How to solve this tricky problem

Optimal Insurance is offering a deferred annuity that promises to pay 10% per annum with equal annual payments beginning at the end of 10 years and continuing for a total of 10 annual payments. For an initial investment of $100,000 what will be the amount of annual payments?** 0-1-2-3-4-5-6-7-8-9-10-11-12-13-14-15-16-17-18-19 $100000? ? ? ? ? ? ? ? ? ? **A) $25,937B) $38,375**C) $42,212**

Answer is C.

Your 100,000 is compounded at 10% for 10 years. 100,000 x (1.1)^10 = 259,374.25

259,374.25 is the present value of your 10-y annuity.

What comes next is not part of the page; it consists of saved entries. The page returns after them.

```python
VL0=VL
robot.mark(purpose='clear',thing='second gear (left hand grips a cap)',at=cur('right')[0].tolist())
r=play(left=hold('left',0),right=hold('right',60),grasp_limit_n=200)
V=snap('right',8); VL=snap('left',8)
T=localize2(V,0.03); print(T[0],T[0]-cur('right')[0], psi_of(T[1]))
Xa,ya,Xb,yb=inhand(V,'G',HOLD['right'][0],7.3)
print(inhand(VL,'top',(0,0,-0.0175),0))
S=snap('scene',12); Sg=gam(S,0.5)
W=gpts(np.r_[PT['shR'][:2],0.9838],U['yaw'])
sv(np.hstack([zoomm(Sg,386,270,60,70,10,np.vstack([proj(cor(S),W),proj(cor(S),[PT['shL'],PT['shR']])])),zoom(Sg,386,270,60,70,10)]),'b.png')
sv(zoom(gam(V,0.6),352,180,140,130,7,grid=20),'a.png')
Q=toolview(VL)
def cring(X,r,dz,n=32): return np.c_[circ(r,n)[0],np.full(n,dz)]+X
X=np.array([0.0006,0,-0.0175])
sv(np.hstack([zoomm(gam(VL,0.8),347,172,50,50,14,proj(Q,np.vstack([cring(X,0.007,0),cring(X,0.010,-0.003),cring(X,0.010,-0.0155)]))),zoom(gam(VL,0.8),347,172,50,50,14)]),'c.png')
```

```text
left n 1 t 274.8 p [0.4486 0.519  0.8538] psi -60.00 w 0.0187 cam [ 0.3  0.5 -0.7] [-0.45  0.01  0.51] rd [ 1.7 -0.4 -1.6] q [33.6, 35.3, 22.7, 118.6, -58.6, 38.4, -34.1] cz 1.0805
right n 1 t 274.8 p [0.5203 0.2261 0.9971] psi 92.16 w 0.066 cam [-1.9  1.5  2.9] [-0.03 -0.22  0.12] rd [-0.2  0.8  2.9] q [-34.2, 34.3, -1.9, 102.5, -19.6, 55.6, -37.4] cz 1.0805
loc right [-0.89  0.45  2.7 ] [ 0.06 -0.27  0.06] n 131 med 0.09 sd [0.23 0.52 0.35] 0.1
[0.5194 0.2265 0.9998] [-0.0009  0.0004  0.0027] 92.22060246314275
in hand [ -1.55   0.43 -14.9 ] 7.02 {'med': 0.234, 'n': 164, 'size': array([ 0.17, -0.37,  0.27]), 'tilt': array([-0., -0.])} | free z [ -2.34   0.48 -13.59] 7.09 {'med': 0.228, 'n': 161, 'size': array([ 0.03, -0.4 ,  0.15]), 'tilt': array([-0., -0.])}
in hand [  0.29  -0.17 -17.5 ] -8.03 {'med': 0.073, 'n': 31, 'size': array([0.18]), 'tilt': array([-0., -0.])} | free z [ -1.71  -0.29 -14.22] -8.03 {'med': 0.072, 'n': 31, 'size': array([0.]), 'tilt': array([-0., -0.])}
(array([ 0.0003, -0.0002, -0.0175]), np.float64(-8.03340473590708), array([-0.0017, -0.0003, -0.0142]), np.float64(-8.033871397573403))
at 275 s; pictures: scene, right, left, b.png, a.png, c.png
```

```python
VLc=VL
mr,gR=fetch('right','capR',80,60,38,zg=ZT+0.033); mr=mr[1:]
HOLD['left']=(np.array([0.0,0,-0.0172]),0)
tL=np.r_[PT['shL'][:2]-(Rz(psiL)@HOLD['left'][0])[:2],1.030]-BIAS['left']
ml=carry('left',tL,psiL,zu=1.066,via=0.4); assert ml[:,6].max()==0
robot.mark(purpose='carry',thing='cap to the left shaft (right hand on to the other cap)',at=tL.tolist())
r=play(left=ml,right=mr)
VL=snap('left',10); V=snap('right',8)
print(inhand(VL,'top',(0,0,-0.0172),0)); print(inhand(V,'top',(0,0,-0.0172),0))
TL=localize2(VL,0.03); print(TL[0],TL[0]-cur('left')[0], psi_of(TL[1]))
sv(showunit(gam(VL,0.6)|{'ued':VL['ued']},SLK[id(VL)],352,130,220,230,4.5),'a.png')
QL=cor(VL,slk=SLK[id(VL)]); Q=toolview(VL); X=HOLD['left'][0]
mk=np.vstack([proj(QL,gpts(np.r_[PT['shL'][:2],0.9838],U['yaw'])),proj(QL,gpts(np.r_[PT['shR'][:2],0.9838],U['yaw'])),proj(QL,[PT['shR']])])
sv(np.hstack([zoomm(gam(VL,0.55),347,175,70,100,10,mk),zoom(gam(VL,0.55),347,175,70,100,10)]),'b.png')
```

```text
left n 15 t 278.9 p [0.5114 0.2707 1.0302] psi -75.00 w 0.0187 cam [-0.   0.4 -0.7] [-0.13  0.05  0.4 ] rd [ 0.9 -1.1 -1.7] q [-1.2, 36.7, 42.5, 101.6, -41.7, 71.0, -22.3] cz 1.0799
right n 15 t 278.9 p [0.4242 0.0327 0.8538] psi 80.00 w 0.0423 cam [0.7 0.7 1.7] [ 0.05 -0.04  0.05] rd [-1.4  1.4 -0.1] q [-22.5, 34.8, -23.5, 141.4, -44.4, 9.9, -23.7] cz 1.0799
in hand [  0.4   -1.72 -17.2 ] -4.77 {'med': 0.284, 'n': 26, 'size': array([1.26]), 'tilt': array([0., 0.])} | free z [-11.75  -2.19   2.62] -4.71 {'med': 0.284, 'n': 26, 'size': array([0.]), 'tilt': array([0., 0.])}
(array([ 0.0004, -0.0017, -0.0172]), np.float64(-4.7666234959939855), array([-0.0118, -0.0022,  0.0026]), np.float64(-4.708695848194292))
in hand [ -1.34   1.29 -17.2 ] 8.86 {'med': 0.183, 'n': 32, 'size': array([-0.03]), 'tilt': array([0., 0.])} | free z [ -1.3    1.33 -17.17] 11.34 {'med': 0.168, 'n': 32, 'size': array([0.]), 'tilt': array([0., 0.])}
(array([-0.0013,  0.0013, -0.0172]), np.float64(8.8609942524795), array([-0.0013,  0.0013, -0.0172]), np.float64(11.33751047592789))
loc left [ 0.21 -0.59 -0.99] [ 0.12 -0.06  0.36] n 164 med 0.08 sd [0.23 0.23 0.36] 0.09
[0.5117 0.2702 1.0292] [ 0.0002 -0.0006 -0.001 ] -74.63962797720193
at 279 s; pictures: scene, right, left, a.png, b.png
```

Using BAII N = 10 I=10 PV= -259,374.25 CPT PMT

The answer is C

first you have to draw a time series , so the payement will start at the end of 10th year and countinue equal payments in till the end of 20 ( 10years + 10 annual payments), so first you have to find the FV at the end of 20 year from now, after that take the FV enter it in the calulator , Enter 10 year as N as you want to find the 10 equal payements , Enter 10% as I/Y and PV as 0 ( as you wnat to divide the amount into 10 equal parts so that nothing is there at time 0) the press CPT - PMT , You will get the answer,

Tell me the answer is it correct

Question for cdealbuquerque and Ankit Sharma:

How can you assume the discount rate is the same as the annuity payout rate (i.e., 10%). If you had alternative investments with higher rates and equivilent risk, wouldn’t you use that discount rate?

Very interesting point. The discount rate is the annuity payout rate unless another rate is given.

There is no way to solve the problem without making this assumption.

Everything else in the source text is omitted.